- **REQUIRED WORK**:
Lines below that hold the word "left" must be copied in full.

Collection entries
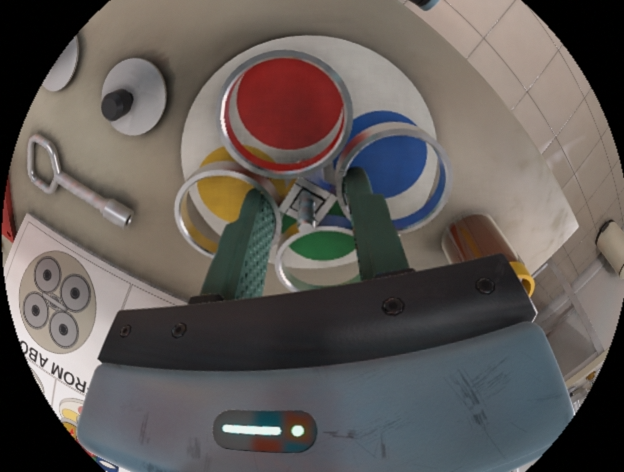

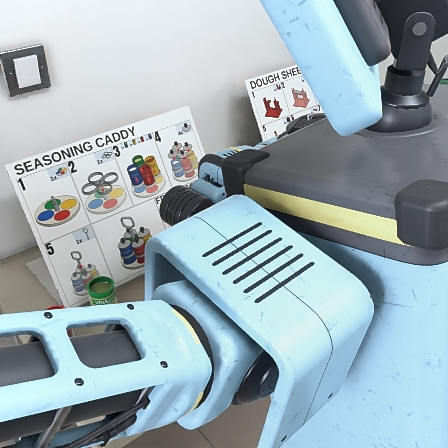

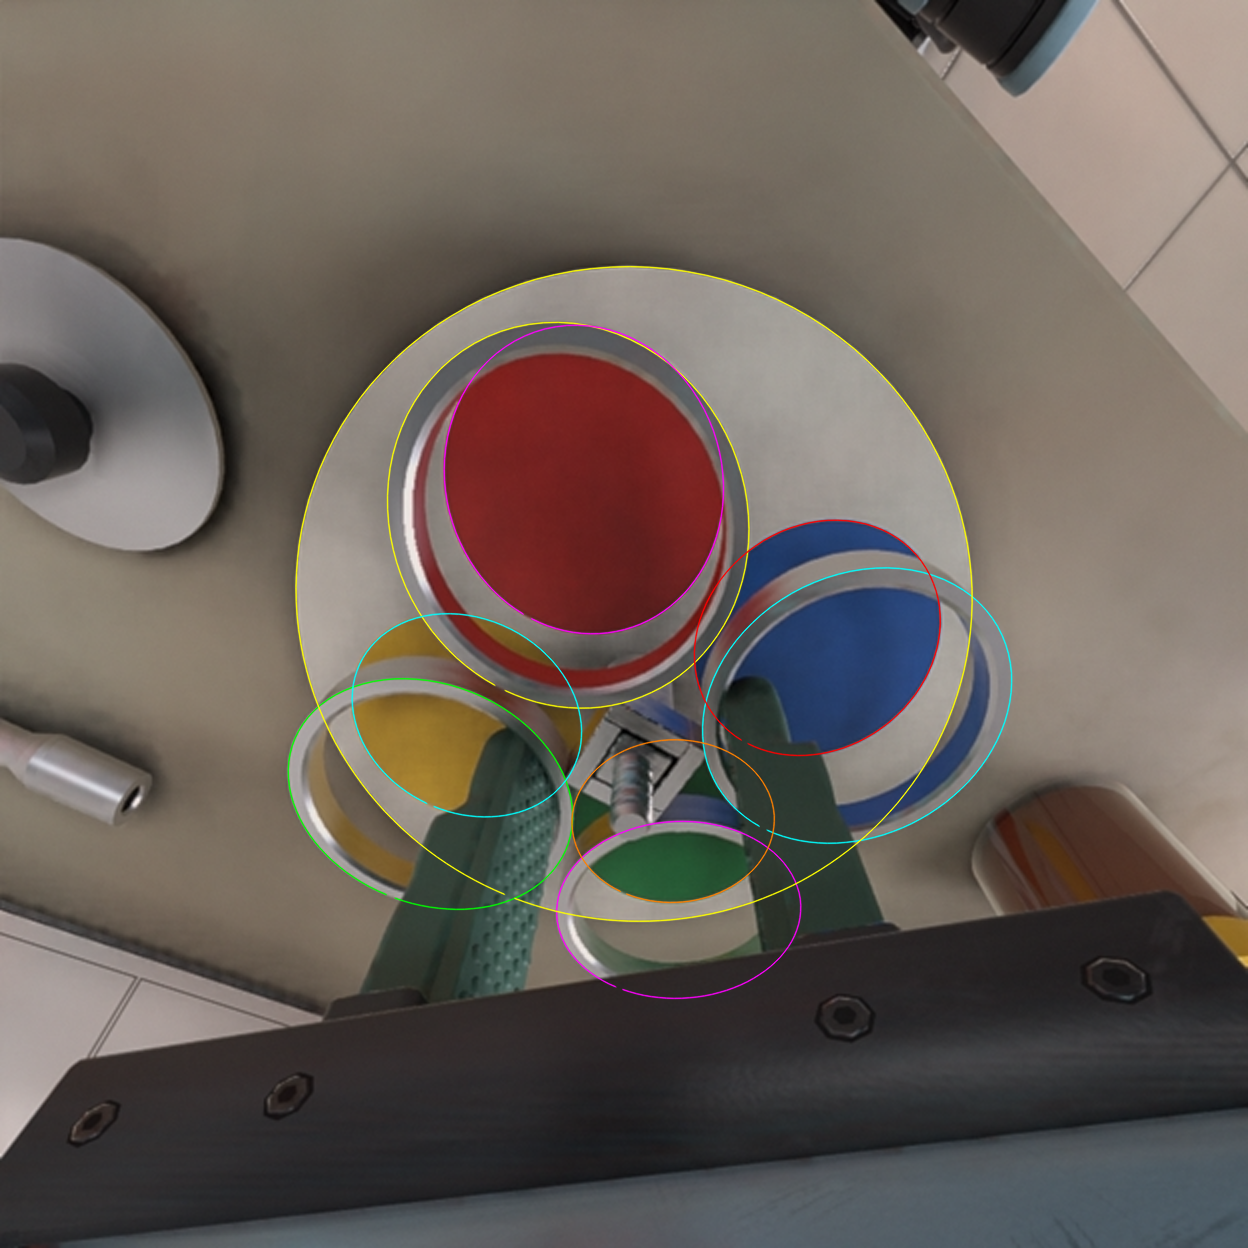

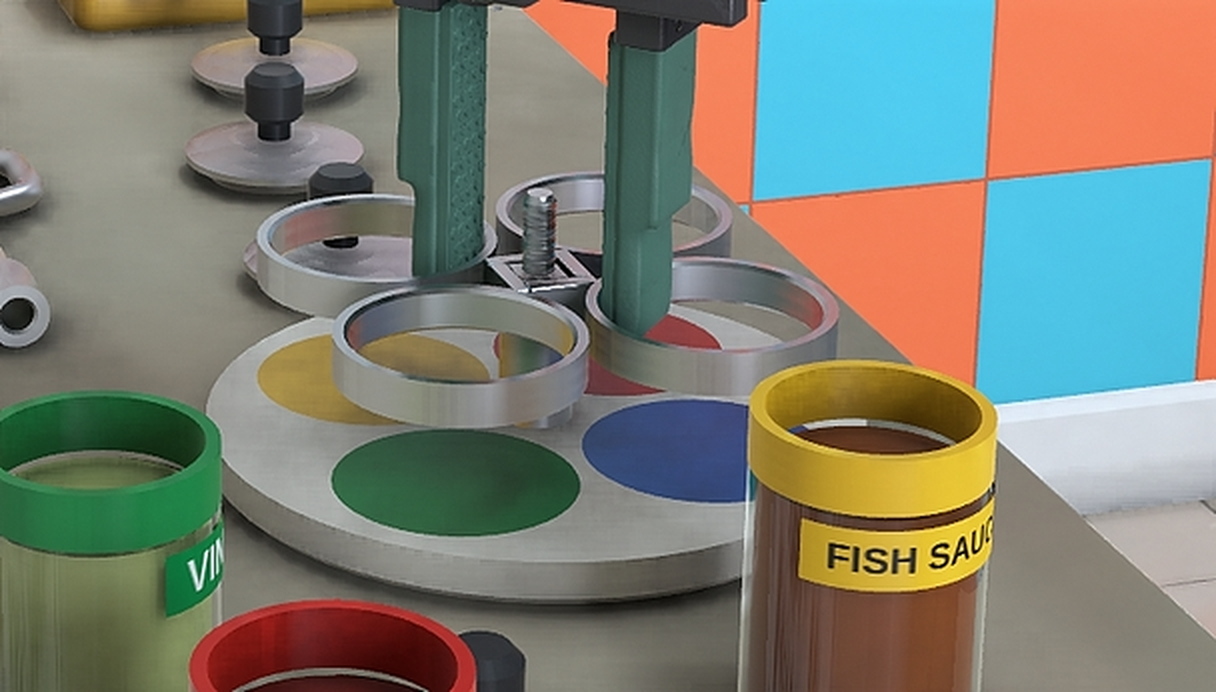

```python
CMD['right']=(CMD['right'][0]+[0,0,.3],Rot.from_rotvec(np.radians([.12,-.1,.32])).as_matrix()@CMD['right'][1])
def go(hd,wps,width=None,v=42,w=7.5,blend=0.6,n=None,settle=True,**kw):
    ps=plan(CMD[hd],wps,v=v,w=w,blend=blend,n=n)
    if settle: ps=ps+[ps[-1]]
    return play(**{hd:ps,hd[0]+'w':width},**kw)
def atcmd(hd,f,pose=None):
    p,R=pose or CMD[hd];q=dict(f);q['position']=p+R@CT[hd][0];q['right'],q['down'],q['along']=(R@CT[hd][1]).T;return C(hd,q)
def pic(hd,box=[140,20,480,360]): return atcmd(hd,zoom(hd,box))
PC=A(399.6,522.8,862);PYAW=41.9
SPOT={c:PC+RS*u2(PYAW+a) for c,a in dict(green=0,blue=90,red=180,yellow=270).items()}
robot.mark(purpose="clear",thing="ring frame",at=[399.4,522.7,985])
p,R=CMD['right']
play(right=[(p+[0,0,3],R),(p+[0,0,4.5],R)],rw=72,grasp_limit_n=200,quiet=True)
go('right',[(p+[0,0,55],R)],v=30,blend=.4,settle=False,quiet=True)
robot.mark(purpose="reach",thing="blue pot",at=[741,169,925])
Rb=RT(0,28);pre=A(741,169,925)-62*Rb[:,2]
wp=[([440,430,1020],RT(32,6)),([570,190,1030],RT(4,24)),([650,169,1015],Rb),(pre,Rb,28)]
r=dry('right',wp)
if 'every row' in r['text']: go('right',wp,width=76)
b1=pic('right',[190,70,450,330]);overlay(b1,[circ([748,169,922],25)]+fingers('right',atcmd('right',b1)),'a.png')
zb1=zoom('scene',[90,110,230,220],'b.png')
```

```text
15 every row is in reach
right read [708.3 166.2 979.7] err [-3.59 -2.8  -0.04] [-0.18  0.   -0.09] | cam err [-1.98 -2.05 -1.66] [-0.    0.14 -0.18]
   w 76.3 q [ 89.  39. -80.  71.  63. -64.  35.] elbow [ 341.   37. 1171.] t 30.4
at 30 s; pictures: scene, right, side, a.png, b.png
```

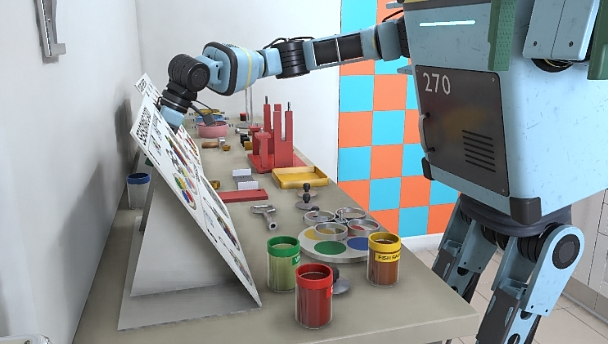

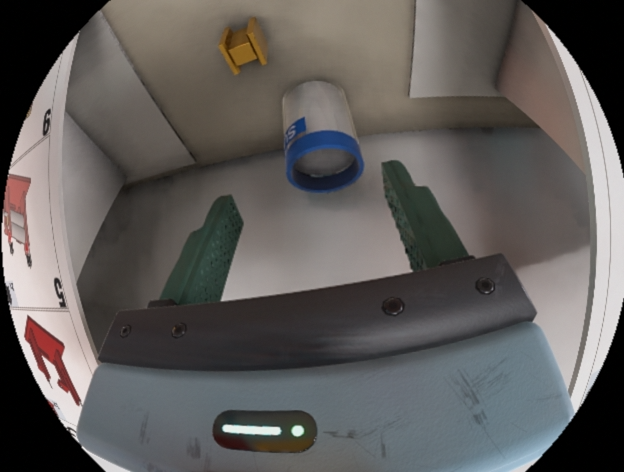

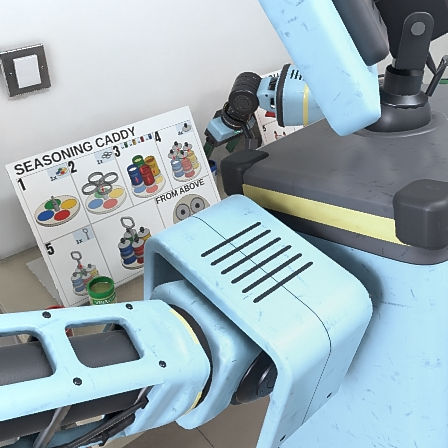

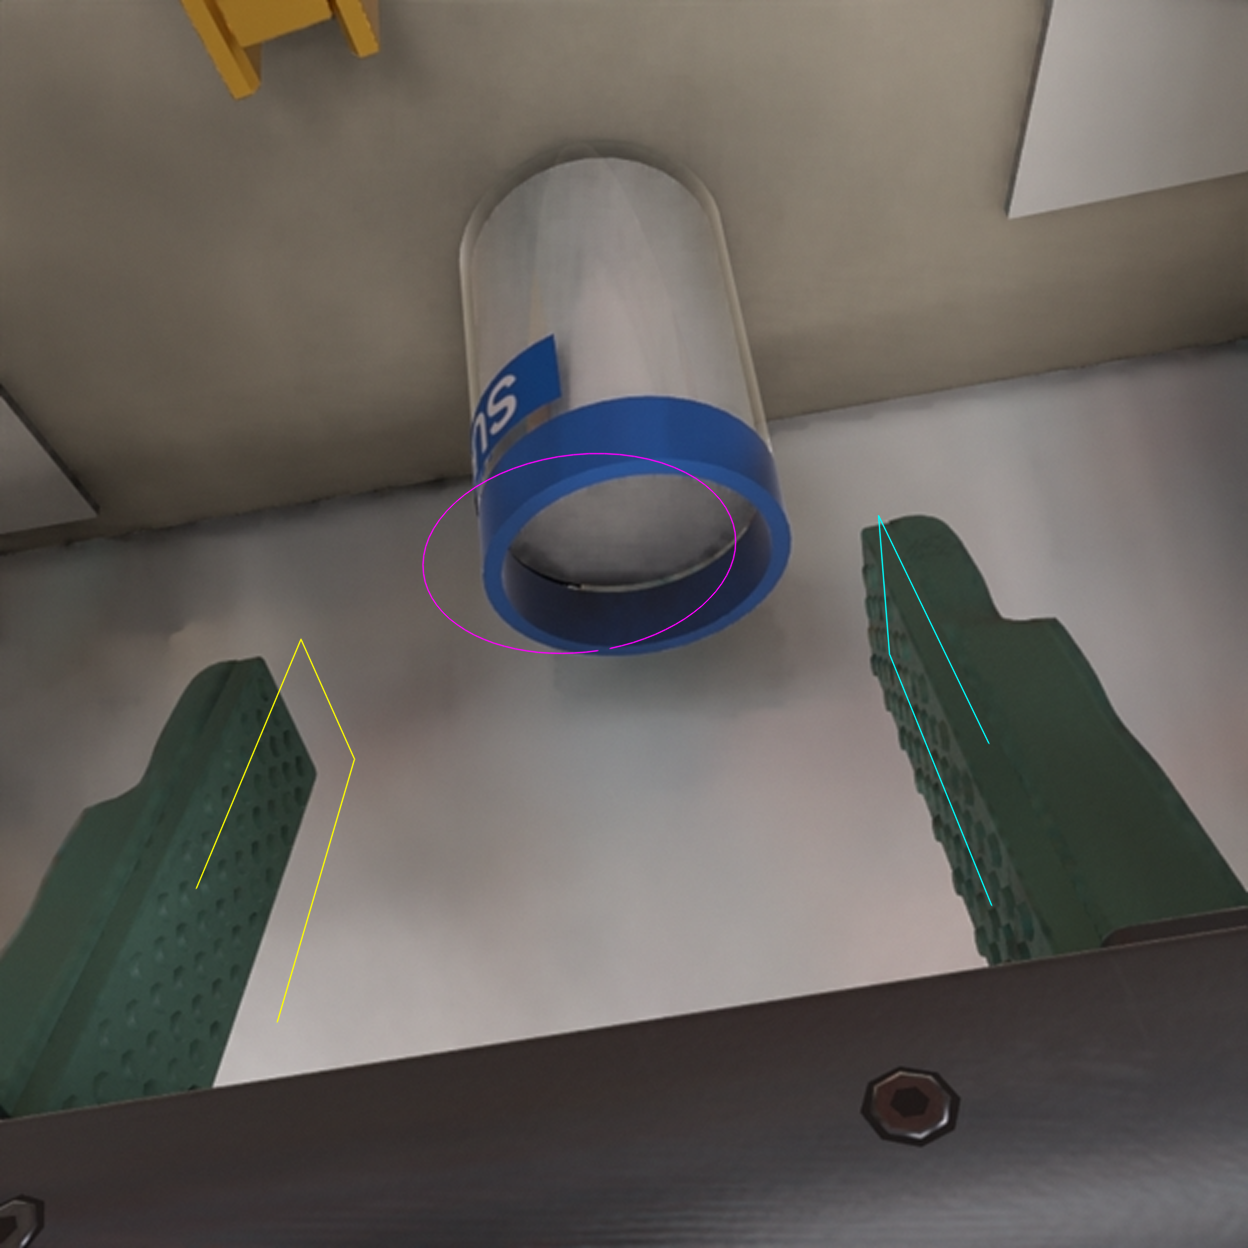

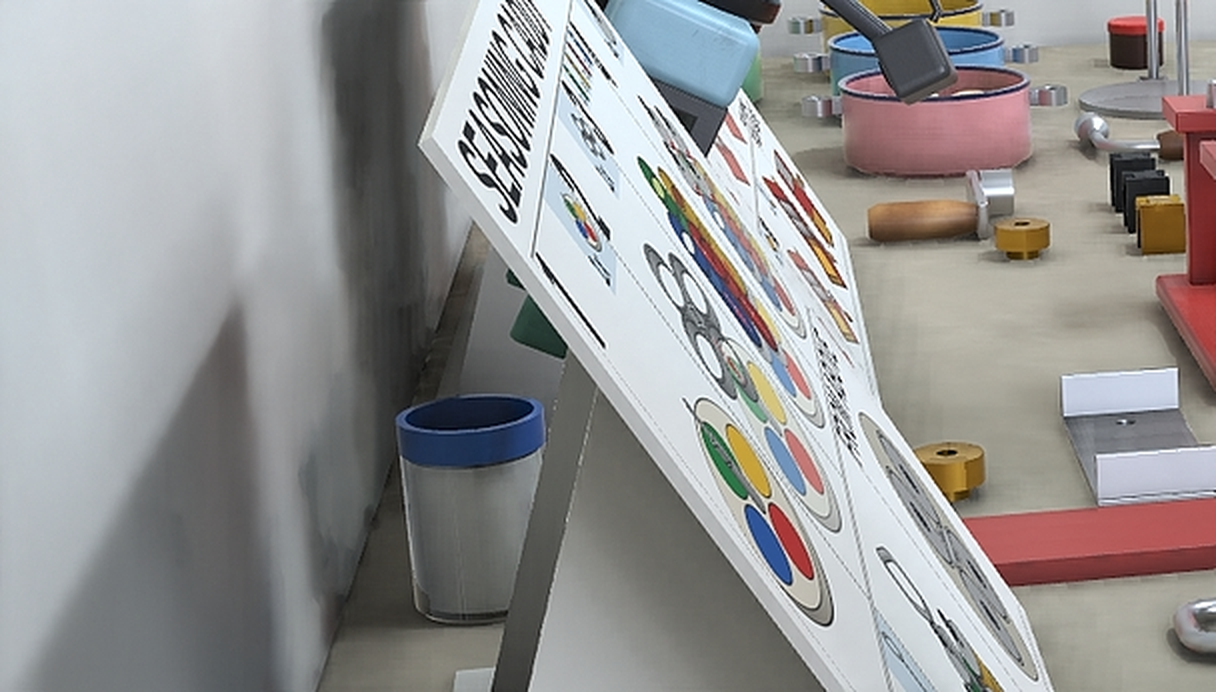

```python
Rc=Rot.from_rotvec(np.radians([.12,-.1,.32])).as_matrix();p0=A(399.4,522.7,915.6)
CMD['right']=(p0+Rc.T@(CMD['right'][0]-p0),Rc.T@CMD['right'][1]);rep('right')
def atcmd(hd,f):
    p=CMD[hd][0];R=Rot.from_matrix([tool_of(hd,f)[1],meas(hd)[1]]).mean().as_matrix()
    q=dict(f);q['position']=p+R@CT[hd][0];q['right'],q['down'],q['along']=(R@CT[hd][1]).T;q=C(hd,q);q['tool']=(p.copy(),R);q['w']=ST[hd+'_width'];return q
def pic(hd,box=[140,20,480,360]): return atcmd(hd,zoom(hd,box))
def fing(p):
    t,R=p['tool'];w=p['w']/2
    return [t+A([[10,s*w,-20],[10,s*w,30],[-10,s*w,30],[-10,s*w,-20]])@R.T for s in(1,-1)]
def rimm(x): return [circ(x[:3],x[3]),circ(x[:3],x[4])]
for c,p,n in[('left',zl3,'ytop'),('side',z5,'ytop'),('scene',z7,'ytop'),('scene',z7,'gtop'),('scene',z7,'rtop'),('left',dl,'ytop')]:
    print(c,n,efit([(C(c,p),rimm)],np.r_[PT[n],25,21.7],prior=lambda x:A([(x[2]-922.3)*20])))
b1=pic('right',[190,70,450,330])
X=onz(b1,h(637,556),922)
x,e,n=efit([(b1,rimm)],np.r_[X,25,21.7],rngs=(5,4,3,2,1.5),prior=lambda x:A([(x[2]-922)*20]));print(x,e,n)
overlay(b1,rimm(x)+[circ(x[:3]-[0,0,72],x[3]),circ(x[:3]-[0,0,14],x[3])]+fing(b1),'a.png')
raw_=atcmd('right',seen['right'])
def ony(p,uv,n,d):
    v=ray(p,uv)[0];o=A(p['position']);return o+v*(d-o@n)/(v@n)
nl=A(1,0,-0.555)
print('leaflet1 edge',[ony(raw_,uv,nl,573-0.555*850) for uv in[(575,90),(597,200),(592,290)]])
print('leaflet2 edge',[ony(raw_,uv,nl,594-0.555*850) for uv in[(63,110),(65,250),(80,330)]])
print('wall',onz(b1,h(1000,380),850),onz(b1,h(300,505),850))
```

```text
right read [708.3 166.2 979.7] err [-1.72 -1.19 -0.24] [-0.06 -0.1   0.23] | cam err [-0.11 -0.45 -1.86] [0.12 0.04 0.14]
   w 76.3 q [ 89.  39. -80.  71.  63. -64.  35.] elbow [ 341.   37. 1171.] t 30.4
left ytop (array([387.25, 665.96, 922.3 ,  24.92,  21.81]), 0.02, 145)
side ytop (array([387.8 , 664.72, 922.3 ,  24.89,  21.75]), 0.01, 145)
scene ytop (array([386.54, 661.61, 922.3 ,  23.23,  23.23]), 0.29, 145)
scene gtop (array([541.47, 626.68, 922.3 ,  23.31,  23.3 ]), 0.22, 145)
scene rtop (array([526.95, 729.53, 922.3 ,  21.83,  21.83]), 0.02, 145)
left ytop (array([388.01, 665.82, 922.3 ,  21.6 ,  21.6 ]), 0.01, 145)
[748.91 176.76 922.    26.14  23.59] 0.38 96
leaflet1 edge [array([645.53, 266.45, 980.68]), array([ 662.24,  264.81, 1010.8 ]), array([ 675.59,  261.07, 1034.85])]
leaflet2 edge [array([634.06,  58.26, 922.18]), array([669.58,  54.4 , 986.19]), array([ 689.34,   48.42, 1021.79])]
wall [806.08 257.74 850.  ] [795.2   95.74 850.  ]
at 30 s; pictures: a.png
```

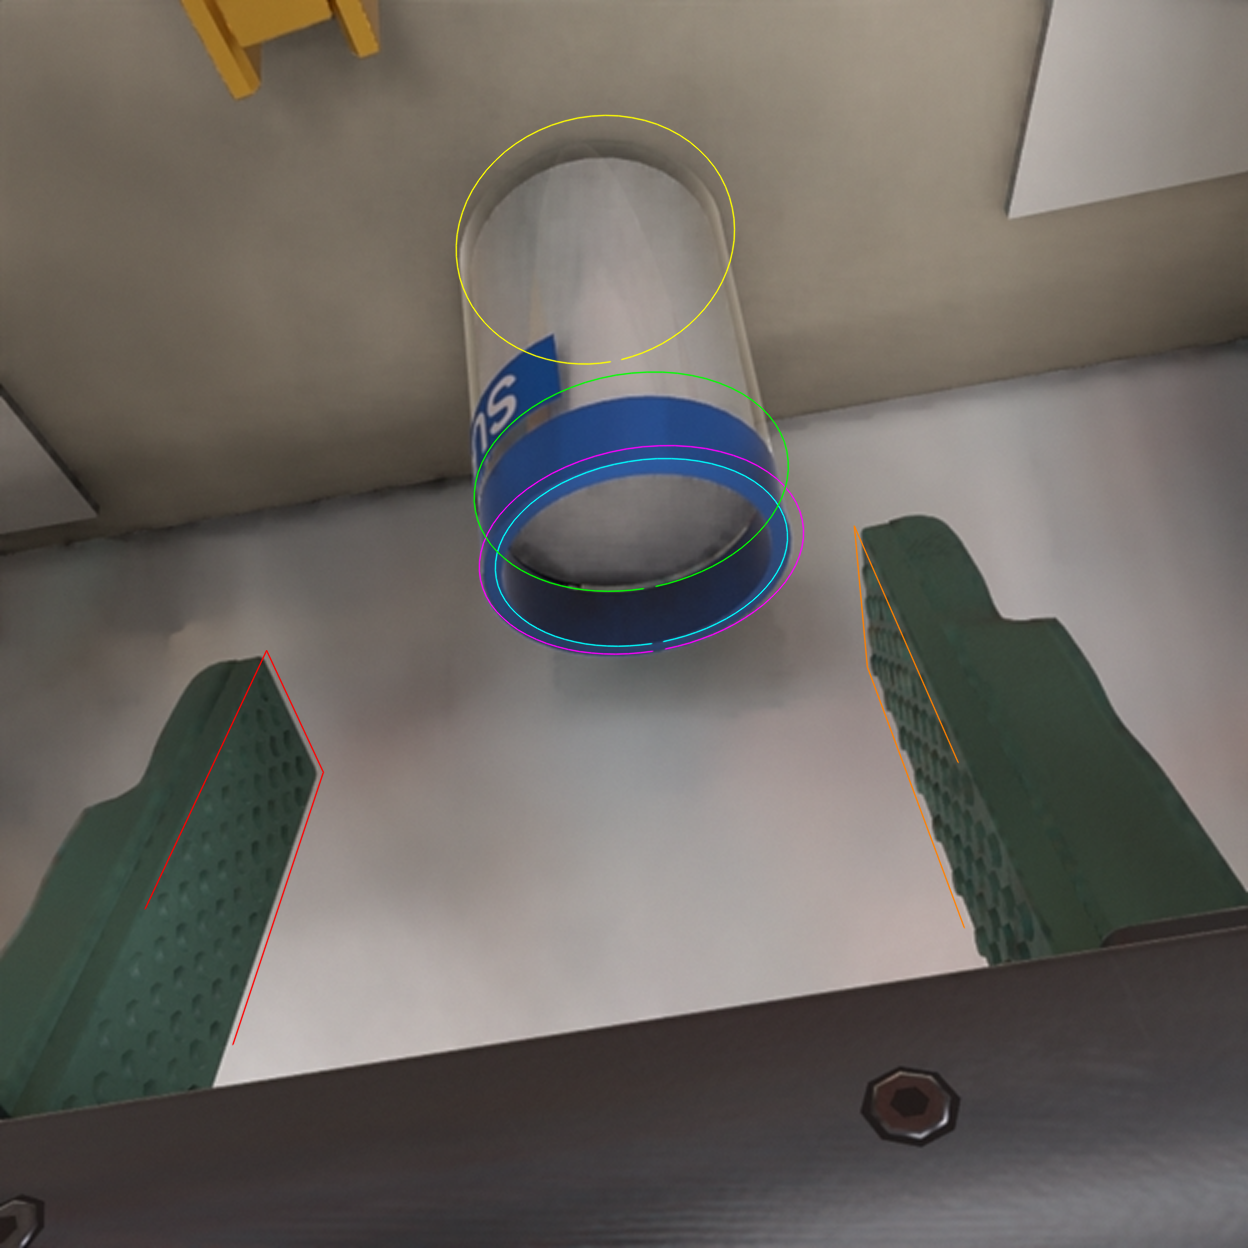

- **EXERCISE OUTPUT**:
for c,p,n in[('left',zl3,'ytop'),('side',z5,'ytop'),('scene',z7,'ytop'),('scene',z7,'gtop'),('scene',z7,'rtop'),('left',dl,'ytop')]:
left ytop (array([387.25, 665.96, 922.3 ,  24.92,  21.81]), 0.02, 145)
left ytop (array([388.01, 665.82, 922.3 ,  21.6 ,  21.6 ]), 0.01, 145)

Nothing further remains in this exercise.